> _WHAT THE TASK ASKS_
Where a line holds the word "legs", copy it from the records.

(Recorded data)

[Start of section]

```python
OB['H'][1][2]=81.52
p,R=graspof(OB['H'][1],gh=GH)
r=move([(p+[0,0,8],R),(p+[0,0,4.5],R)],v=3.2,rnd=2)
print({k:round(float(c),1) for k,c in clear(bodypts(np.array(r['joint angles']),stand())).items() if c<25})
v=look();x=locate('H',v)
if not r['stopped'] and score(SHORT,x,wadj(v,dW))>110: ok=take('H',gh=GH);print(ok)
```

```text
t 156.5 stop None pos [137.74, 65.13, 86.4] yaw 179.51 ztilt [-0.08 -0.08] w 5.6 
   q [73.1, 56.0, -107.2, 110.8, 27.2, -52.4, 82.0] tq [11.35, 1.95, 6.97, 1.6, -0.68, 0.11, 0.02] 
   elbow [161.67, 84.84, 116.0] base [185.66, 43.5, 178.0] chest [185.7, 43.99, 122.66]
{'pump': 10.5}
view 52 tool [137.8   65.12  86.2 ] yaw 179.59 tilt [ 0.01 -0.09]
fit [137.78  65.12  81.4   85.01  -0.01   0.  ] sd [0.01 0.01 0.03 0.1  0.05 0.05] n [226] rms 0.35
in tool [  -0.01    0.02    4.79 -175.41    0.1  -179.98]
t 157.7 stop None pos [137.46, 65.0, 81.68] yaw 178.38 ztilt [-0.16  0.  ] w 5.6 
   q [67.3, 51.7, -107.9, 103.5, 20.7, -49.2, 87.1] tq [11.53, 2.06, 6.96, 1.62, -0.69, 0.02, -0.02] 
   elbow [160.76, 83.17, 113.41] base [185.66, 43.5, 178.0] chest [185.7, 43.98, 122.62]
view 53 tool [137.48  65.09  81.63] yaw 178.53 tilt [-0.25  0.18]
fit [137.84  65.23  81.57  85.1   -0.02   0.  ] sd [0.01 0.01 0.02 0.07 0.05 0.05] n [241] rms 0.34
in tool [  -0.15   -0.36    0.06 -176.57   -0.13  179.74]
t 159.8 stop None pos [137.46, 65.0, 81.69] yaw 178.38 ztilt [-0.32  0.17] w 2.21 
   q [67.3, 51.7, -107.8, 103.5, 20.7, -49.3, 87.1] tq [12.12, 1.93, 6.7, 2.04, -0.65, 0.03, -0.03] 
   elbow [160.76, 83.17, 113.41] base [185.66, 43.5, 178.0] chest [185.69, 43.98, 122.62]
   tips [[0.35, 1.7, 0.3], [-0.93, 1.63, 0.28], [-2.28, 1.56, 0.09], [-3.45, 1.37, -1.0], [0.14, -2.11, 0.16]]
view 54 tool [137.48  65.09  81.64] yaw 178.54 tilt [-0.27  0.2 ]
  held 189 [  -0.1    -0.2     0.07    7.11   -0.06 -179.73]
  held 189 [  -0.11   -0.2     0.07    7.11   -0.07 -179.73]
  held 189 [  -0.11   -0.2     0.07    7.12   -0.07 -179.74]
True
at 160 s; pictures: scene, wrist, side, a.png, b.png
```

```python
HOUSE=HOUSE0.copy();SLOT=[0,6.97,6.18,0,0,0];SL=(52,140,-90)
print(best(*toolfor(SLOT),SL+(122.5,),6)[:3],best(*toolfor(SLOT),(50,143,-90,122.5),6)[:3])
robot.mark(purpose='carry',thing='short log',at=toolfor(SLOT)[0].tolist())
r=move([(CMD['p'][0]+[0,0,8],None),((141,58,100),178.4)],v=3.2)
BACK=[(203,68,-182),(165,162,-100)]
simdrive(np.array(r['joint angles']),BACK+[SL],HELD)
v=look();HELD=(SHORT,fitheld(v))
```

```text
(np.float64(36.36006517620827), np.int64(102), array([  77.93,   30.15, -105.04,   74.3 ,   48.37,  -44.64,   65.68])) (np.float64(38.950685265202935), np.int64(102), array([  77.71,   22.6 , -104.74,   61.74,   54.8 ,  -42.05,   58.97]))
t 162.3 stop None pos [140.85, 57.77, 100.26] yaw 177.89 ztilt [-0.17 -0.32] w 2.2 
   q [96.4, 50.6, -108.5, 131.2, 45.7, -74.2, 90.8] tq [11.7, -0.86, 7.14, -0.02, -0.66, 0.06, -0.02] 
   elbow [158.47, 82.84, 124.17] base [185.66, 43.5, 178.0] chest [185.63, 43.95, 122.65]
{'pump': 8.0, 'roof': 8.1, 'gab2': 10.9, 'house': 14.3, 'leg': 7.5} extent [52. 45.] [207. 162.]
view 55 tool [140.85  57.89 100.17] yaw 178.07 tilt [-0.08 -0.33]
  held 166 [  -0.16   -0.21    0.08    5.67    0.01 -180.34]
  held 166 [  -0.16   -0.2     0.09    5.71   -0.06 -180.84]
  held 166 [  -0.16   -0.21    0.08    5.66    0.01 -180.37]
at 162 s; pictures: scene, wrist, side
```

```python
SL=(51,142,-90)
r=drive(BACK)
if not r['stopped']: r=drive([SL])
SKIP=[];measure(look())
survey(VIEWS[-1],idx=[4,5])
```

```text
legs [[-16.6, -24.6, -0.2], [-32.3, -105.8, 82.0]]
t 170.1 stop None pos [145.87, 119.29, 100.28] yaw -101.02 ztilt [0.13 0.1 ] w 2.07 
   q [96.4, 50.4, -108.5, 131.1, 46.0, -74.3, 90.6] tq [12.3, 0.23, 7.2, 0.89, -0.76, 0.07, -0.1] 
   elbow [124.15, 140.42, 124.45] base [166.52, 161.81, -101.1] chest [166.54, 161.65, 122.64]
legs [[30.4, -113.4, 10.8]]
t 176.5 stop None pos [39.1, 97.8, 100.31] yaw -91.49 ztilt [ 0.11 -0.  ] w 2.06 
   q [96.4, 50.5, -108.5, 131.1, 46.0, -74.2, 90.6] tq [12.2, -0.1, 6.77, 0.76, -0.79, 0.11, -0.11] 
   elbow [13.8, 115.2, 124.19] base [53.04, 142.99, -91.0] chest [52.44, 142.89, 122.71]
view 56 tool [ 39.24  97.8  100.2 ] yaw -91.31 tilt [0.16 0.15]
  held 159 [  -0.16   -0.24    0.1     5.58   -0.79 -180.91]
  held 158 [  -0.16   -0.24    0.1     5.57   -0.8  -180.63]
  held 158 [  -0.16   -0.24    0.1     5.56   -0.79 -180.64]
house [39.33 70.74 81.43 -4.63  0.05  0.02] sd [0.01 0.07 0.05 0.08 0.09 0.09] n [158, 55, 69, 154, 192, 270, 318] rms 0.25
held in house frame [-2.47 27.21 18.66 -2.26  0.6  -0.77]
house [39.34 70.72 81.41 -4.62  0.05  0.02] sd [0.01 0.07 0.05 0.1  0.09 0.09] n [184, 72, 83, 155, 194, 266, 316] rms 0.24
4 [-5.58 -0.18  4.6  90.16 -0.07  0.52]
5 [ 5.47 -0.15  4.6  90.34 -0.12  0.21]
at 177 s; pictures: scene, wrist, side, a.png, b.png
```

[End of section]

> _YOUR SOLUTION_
legs [[-16.6, -24.6, -0.2], [-32.3, -105.8, 82.0]]
legs [[30.4, -113.4, 10.8]]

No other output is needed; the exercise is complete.